Ela disse: “Sim! Como é seu nome?”
Antes que Zuki respondesse, o homem abriu a porta. Já vestido com um jaleco aparentemente limpo e uma nova máscara no rosto. “Pode entrar!” disse ele. A mulher interveio: “Estou fazendo a ficha! Estou fazendo a ficha!” Ninguém deu ouvidos. E um pedaço de papel é lá ficha? Sem saber a coragem que tinha, Zuki entrou na sala do homem. Lá dentro, ar condicionado, tudo parecia limpo, até tinha o cheirinho de flúor, que normalmente tem salas de dentistas, mas era bem pouco. “Sente aí e abra a boca!”. O homem não usava luvas. “Como ele vai examinar minha boca sem luvas? Vou sair correndo.” Pensou isso, mas sentou na cadeira. Pernas para fora em posição de fuga. Zuki não conseguiu relaxar. O homem olhou, olhou e com um martelinho bateu em cada dente. “Dói?” e Zuki com a boca aberta mas em posição de correr só respondeu “AHAAAAM”. Ele disse: “Aqui fora não tem nada, preciso ver em um raio X pra saber se preciso extrair. Aqui o raio X custa 20. Eu mesmo faço”.  Foi a deixa que Zuki precisava. Extrair não era uma opção e aquela análise estava muito duvidosa. 20 conto um raio X? É barato assim? Extrair? Pensou. E falou: “Doutor, tô sem nada aqui e vou lá em casa buscar tá?”. Pegou o livro, nunca aberto, que tinha deixado em uma cadeira dentro do consultório e saiu em disparada. Nunca mais pretendia colocar os pés ali.

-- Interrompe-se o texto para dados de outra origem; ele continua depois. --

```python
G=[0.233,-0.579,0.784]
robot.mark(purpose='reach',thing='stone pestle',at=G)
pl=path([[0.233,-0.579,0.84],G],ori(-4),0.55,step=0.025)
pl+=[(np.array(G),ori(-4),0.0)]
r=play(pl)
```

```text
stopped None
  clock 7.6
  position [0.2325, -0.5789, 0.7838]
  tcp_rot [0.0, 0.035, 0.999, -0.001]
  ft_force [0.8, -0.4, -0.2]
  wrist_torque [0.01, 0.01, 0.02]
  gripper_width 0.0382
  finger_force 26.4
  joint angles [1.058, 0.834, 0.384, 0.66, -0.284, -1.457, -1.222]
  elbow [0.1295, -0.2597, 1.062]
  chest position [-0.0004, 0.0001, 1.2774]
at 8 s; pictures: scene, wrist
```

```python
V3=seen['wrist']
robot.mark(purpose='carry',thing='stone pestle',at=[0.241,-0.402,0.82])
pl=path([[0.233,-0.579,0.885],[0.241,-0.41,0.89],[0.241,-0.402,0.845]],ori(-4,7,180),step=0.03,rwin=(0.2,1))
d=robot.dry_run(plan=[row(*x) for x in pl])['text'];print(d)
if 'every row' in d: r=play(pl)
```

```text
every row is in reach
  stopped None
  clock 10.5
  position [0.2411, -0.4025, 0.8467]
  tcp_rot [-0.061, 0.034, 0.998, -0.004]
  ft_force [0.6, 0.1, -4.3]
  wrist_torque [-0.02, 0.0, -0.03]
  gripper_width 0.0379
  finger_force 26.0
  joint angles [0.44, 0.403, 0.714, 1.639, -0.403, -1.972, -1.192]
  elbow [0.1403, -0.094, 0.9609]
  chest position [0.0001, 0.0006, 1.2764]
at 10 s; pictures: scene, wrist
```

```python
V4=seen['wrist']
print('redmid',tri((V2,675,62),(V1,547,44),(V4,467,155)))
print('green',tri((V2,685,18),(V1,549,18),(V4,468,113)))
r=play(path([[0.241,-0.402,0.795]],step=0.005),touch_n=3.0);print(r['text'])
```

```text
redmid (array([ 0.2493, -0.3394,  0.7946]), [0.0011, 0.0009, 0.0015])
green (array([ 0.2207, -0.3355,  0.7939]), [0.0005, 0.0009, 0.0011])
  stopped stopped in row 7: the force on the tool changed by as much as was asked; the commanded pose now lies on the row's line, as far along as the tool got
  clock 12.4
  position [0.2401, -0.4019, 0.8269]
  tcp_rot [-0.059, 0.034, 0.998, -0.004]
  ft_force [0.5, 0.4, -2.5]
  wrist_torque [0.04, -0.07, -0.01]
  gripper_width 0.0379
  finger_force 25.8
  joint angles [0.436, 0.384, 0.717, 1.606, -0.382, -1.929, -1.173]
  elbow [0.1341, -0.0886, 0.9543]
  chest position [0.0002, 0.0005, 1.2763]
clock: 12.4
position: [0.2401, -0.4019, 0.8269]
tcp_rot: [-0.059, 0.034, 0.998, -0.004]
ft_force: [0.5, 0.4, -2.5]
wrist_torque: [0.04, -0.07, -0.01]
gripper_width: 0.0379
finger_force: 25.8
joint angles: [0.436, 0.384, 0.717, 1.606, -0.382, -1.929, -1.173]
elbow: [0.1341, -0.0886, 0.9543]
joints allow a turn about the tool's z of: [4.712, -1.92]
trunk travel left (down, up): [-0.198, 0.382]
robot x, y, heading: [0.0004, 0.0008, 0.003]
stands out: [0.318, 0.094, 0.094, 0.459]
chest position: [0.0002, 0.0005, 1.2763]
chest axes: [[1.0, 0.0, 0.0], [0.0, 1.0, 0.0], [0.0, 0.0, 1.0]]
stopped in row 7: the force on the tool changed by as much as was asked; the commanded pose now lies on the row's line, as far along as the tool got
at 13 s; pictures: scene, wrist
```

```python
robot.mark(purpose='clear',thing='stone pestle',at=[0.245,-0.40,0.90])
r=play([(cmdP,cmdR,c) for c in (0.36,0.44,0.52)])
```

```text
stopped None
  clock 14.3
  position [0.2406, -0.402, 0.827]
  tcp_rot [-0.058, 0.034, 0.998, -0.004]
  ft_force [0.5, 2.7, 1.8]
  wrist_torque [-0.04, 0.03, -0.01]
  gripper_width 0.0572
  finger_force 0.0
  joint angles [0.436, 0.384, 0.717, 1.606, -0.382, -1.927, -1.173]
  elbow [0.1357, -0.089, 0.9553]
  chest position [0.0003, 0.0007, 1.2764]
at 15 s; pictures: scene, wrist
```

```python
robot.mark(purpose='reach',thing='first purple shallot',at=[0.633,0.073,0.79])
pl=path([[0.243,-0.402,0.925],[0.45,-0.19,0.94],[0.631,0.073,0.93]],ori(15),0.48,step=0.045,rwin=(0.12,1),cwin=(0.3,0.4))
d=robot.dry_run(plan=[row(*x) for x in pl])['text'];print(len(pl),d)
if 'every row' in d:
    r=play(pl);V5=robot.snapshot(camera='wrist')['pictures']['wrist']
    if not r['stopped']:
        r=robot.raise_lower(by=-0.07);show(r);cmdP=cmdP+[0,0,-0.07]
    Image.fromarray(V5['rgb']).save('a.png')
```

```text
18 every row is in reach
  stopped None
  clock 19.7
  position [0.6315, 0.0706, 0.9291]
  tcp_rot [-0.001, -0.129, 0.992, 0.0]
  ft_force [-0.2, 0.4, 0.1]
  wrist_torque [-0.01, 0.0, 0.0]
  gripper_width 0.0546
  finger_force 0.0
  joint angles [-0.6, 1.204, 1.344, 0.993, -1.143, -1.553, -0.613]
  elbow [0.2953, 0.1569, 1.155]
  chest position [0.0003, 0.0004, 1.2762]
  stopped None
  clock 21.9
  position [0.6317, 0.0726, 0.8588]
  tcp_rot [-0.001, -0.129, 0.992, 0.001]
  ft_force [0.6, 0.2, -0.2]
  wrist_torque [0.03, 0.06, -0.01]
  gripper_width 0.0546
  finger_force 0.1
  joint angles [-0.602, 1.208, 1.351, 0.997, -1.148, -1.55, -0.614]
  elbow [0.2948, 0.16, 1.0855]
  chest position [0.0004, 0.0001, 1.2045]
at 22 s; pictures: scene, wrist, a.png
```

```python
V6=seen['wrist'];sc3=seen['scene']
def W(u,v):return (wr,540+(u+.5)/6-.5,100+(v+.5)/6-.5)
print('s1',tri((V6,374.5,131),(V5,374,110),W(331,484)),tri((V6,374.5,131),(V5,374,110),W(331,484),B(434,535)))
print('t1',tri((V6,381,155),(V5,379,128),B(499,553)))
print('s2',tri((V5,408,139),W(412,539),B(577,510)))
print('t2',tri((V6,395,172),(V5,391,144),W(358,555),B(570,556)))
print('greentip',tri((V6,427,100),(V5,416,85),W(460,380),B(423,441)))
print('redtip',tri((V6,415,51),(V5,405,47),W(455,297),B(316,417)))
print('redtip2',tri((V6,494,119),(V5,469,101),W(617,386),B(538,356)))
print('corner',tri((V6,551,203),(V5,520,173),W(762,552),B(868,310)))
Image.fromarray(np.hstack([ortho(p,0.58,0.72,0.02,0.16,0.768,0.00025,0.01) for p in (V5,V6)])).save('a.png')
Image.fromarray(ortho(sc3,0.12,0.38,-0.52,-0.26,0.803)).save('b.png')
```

A dor continuava a pulsar freneticamente. A cada passo dado a caminho de casa, ela aumentava. Pegou o telefone e ligou para uma clínica particular de um bairro chique que já conhecia de outros tempos. Lá era caro, mas era o jeito! Ia se virar para pagar. O atendimento? Só tinha vaga dali a duas semanas. “COMO VOU VIVER COM ESSA DOR POR DUAS SEMANAS, DEUS?” Gritou. Deus não respondeu foi nada. E a atendente do outro lado da linha aguardando a confirmação. Marcou a consulta. Depois resolve como paga. Ao desligar, a dor de dente abrandou. Quase sumiu. Talvez as batidinhas do dentista macabro fizeram algum efeito. Não! Foi o susto. Ou será que foi a atitude que tomou mais cedo em jogar fora a escova de dentes que tinha comprado junto com seu ex-amor? Eram escovas de dente iguais, só mudava a cor. Nessa hora, Zuki lembrou que está passando por uma fase de esquecer um amor que não vingou. Lembrou que falou desse amor na mesa do bar no sábado para pessoas desconhecidas, já que as conhecidas não aguentam mais ouvir. Lembrou que logo após o almoço naquela quarta, olhou para o porta escovas de dente e quando viu apenas uma escova, seu coração doeu. Para livrar-se da dor de amor, jogou fora aquela maldita escova. Então, veio a dor de dente colossal. Dor de amor, dor de barriga, dor de dente. É muita dor para Zuki. Só esquecia de uma dor quando outra chegava. “Chega! Não quero mais dor! Passou!” disse Zuki em voz alta.

Naquela tarde, foi ao mercado escolher uma nova escova de dente. Seguiu em frente. Já tem três dias que o dente de Zuki não dói. Já o coração, segue contando os dias para chegar o dia que não vai mais contar quantos dias dói.